Scientists and scholars push for big data ethics
Earlier this year, social media giant Facebook revealed the results of a study that pulled on the heart strings of its users. The website manipulated the home pages of roughly 700,000 users as part of an emotional experiment in 2012, according to The Guardian. After analyzing the data, the company found it could actually make users feel more positive or negative based on the content.
You may have already heard about this study, but now members of academia are pushing back against the Internet giant, saying the experiment may have been unethical.
According to a Revolution Analytics survey involving 144 scientists from Joint Statistical Meetings, 47 percent of respondents believed the Facebook study was unethical while another 40 percent did not know if the study could be classified as ethical or not, InformationWeek reported.
The result of the survey shows that many members of the scientific community are still grappling with whether or not big data research should contain a finite set of rules and regulations. However, a large group of academic professionals are convinced.
Just recently, Johns Hopkins Berman Institute of Bioethics released a press statement calling for a big data code of ethics to be formulated.
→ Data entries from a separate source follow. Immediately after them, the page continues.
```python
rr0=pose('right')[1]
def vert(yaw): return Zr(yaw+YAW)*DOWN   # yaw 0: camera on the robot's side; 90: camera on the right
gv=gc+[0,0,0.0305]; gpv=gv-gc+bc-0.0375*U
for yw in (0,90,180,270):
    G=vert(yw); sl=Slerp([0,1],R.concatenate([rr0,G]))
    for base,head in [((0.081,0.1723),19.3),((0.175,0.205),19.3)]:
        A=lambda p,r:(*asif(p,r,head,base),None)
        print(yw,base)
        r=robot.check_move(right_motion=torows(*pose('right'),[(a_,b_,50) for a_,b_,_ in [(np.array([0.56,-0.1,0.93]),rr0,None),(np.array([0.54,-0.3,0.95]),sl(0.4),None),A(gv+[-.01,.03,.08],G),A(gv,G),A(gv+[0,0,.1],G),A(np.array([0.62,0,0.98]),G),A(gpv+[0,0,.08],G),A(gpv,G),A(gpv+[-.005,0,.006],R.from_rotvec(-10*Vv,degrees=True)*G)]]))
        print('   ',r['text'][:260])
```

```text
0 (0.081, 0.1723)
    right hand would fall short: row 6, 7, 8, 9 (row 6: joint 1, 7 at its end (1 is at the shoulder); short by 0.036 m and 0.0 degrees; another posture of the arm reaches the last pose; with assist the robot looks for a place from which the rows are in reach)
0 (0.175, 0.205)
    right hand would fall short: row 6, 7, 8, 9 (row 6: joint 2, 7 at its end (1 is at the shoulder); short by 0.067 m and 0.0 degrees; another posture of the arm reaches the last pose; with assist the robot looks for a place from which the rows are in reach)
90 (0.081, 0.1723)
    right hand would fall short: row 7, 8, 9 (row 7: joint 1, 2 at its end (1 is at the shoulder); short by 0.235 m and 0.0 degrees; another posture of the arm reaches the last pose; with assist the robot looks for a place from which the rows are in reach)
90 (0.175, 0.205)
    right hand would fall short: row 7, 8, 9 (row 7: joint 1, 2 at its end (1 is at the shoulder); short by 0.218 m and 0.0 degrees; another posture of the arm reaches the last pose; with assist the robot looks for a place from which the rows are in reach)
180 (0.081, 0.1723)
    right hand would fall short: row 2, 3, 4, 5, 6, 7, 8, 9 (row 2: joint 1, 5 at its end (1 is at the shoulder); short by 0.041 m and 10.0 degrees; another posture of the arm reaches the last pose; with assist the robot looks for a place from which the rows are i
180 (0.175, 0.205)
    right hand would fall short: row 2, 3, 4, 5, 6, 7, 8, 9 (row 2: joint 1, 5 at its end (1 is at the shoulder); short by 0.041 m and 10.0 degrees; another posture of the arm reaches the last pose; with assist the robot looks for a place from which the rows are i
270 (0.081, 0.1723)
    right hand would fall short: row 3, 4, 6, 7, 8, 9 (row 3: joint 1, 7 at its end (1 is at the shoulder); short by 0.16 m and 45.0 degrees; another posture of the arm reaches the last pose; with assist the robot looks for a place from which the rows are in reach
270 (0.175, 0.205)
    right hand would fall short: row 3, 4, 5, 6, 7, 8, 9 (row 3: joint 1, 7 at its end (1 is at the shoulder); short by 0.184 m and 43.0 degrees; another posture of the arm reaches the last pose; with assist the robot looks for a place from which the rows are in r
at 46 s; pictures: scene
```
In the release, the group points out that an international group of research ethics scholars have already decided that big data ethics is necessary.
"The emotive reaction to the Facebook experiment is proof of the public interest in this set of issues as well as an indication that best practices have yet to be identified," the professionals stated, according to Johns Hopkins' press release.
However, while the professionals agree that designing a code of ethics is morally necessary, they concede that designing such guidelines to fit the modern technology may be difficult.
"[It is] in everyone's interest not to attempt forcing a 20th century regulatory regime onto 21st century technologies and approaches to research and innovation," the scholars said, according to the press release.